6. Der Vater gesteht in seinem Revisionsrekurs ausdrücklich zu, dass sich nach den (als richtig bezeichneten) Feststellungen des Erstgerichts ein Betreuungsverhältnis von 64 % (Mutter) zu 36 % (Vater) ergibt. Dieser Schlüssel erreicht daher nicht einmal jenes Ausmaß, das der Oberste Gerichtshof in jüngeren Entscheidungen als (noch) ausreichend für eine „annähernd gleichteilige“ Betreuung befunden hat. Zudem müssen im unterhaltsrechtlichen Betreuungsmodell nicht nur die Betreuungs‑, sondern auch die Naturalunterhaltsleistungen gleichwertig sein. Mit den Aufenthalten beim Vater ist der Bedarf nach Wohn‑ und Nahrungsversorgung erfüllt. Darüber hinausgehende bedarfsdeckende Naturalunterhaltsleistungen des Vaters, die denen der Mutter gleichwertig sind, werden im Revisionsrekurs aber gar nicht angesprochen.
7. Die Rechtsansicht des Rekursgerichts, das die Anwendung des unterhaltsrechtlichen Betreuungsmodells mit einem Restgeldunterhaltsanspruch ablehnte, hält sich im Rahmen der Rechtsprechung. Einer Klarstellung oder Abgrenzung der in der höchstgerichtlichen Judikatur verwendeten Begriffe „völlig gleichwertig“ oder „annähernd gleichwertig“ bedarf es in diesem Fall nicht.

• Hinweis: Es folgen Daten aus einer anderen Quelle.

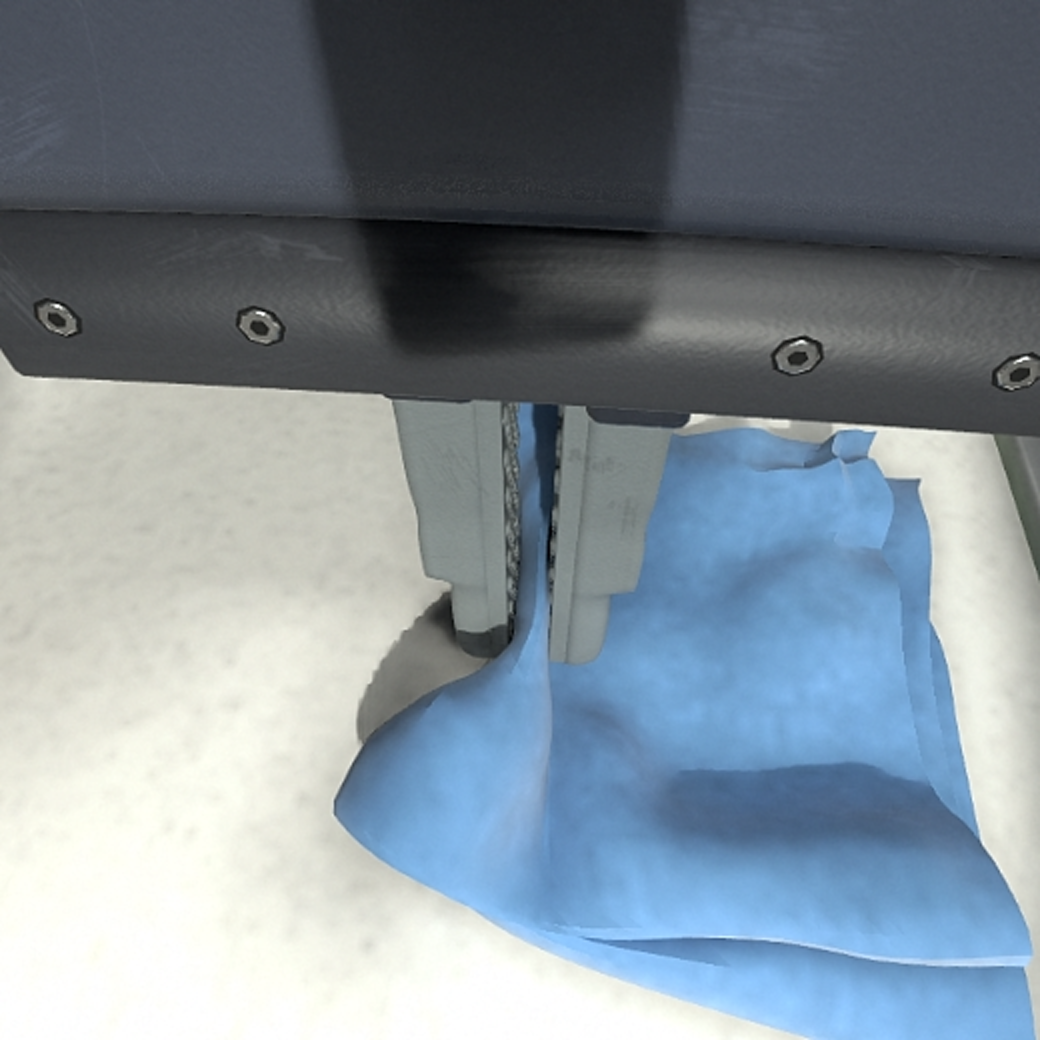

8. Betreut und versorgt der geldunterhaltspflichtige Elternteil das Kind im Rahmen des üblichen Kontaktrechts in seinem Haushalt, hat dies keine Auswirkungen auf seine Unterhaltspflicht. Üblich ist nach ständiger Rechtsprechung ein Kontaktrecht von zwei Tagen alle zwei Wochen sowie von vier Wochen in den Ferien, also etwa an 80 Tagen im Jahr. Pro wöchentlichem Betreuungstag, an dem sich das Kind über das übliche Ausmaß hinaus beim zahlenden Elternteil aufhält, wird in der Regel ein Abschlag von etwa 10 % vom Geldunterhalt vorgenommen (10 Ob 17/15w mwN; 1 Ob 158/15i).

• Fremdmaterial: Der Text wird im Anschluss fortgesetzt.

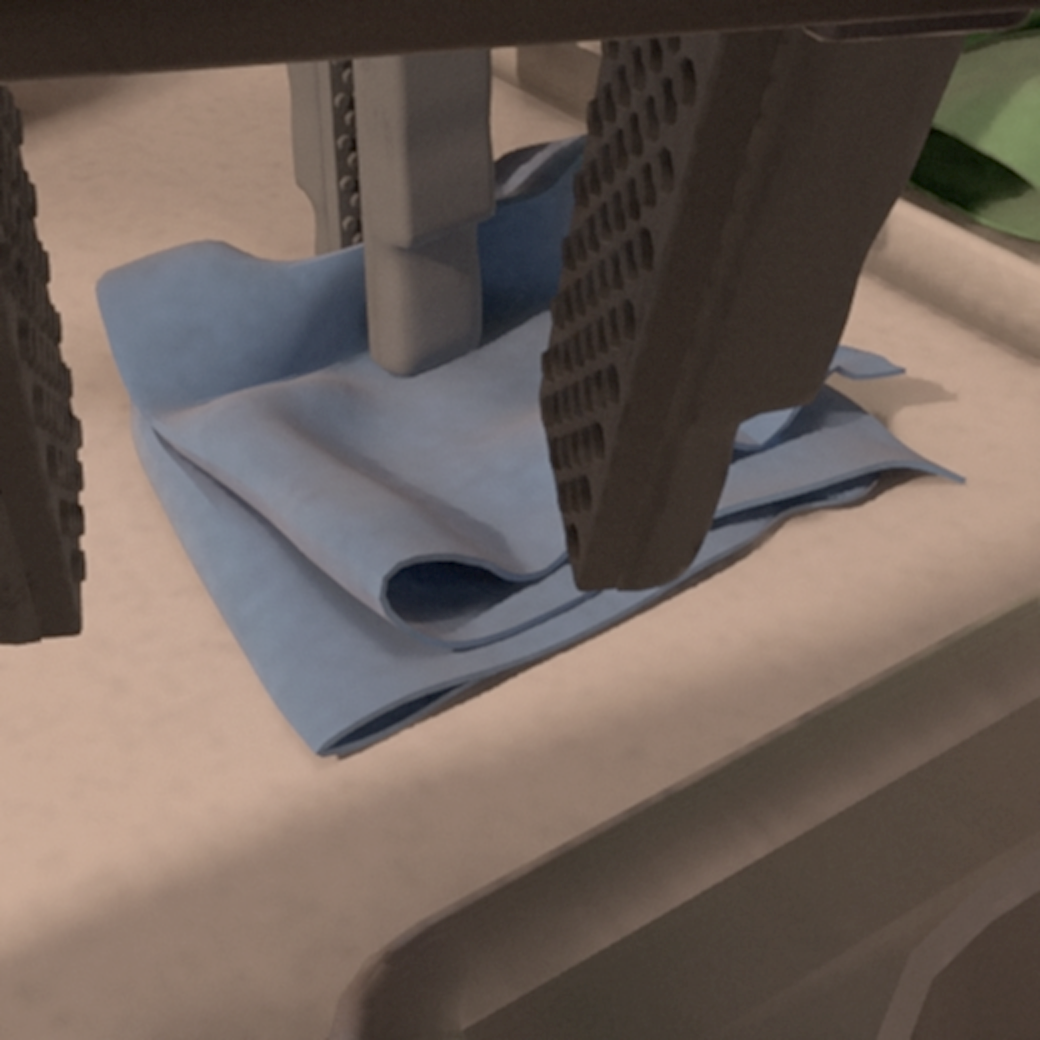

9. Dem Vater ist zuzugeben, dass dieser – vom Rekursgericht seiner Entscheidung zugrunde gelegte – Ansatz nur eine Richtschnur und tendenziell eher die Untergrenze darstellt (RIS‑Justiz RS0128043). Maßgebliches Kriterium für die Minderung der Geldunterhaltspflicht bleibt aber, ob durch die Betreuungsleistungen eine nennenswerte Ersparnis des anderen Elternteils eintritt, etwa für Lebensmittel, Taschengeld, Wäsche und Freizeitaktivitäten (RIS‑Justiz RS0047452 [T9]; 10 Ob 41/17b). Welche Aufwendungen für Taschengeld oder sonstige (außer‑)schulische Aktivitäten sich die Mutter in jener Zeit, in der sich das Kind über das übliche Kontaktausmaß hinaus beim Vater aufhielt, erspart hat, behauptet(e) der Vater, der für die eine Reduktion des Geldunterhalts bewirkenden Umstände behauptungs- und beweispflichtig ist (vgl RIS‑Justiz RS0006261 [T8]), nicht.
10. Der Vater hat das Kind zusätzlich zu den üblichen 80 Kontaktrechtstagen pro Jahr an 53 Tagen in seinem Haushalt betreut, was nach Wochen gerechnet etwa einem ganzen zusätzlichen Besuchstag entspricht.
11. Unterhaltsentscheidungen sind grundsätzlich Ermessensentscheidungen (RIS‑Justiz RS0047419 [T23]). Der Revisionsrekurs zeigt weder eine Aktenwidrigkeit oder Mangelhaftigkeit der zweiten Instanz noch eine Überschreitung des Ermessensspielraums dadurch auf, dass sich das Rekursgericht bei der Reduktion des Geldunterhalts an dem in der Rechtsprechung wiederholt ausgesprochenen Prozentabzug für einen ganzen zusätzlichen Besuchstag pro Woche orientiert hat.